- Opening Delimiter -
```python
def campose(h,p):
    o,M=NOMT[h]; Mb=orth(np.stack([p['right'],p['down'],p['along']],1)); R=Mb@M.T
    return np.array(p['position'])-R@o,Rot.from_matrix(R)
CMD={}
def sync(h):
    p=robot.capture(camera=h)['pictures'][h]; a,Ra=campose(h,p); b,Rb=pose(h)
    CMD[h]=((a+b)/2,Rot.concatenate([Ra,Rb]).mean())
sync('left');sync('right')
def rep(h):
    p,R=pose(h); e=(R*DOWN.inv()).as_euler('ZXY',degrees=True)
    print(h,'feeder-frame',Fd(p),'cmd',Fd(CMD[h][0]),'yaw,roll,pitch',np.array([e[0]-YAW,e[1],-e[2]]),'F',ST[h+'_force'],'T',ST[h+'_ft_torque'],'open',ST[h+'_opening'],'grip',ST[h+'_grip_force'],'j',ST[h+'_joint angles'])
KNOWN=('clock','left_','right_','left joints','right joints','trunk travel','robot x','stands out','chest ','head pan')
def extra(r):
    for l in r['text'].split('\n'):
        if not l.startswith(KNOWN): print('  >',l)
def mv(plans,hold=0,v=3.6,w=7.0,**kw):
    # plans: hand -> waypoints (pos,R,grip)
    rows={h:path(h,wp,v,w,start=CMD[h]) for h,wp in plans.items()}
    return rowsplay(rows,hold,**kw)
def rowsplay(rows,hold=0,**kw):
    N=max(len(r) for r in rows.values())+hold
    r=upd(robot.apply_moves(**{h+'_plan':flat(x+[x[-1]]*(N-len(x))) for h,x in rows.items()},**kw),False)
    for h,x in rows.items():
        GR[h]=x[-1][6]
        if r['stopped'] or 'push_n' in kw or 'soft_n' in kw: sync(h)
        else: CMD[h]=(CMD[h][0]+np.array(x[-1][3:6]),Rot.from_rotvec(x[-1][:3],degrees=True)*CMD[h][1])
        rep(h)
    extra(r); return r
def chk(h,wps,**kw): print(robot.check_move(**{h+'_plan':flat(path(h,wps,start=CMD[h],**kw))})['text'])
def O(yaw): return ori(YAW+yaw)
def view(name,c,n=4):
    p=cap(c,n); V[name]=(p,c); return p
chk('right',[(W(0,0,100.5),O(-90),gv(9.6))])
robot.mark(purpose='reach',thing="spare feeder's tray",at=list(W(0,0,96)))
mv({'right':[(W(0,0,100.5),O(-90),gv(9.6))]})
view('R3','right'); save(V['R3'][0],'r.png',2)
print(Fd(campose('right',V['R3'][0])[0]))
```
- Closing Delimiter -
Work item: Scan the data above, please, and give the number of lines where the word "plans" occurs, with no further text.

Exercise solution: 3